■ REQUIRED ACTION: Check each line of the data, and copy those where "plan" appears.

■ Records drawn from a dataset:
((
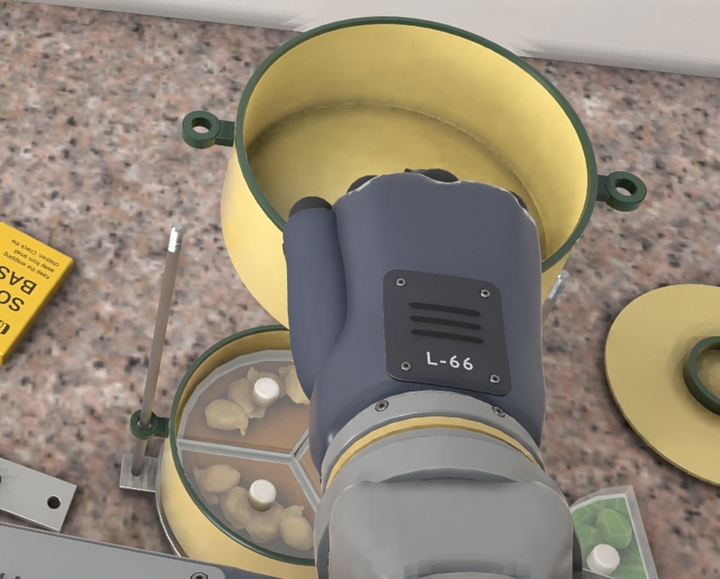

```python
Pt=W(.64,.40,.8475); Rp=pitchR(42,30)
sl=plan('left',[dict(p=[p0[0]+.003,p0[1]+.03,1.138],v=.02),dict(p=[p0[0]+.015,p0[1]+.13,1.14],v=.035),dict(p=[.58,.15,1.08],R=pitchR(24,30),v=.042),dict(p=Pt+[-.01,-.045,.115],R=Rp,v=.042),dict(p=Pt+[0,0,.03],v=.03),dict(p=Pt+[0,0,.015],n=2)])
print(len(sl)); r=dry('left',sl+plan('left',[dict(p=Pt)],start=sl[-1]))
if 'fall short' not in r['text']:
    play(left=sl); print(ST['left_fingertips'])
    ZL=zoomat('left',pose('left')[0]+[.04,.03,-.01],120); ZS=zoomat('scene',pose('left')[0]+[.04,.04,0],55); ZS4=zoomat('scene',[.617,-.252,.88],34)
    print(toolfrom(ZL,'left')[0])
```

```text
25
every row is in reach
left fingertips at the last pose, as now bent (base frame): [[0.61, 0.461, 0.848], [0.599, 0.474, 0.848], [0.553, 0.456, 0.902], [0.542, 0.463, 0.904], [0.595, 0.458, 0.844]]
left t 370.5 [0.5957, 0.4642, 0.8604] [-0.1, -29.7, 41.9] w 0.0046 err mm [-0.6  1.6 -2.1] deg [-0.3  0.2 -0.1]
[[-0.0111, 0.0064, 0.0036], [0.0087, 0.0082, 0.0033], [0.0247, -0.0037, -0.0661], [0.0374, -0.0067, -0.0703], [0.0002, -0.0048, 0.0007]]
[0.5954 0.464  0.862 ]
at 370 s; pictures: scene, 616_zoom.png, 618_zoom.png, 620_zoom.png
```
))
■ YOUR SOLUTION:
sl=plan('left',[dict(p=[p0[0]+.003,p0[1]+.03,1.138],v=.02),dict(p=[p0[0]+.015,p0[1]+.13,1.14],v=.035),dict(p=[.58,.15,1.08],R=pitchR(24,30),v=.042),dict(p=Pt+[-.01,-.045,.115],R=Rp,v=.042),dict(p=Pt+[0,0,.03],v=.03),dict(p=Pt+[0,0,.015],n=2)])
print(len(sl)); r=dry('left',sl+plan('left',[dict(p=Pt)],start=sl[-1]))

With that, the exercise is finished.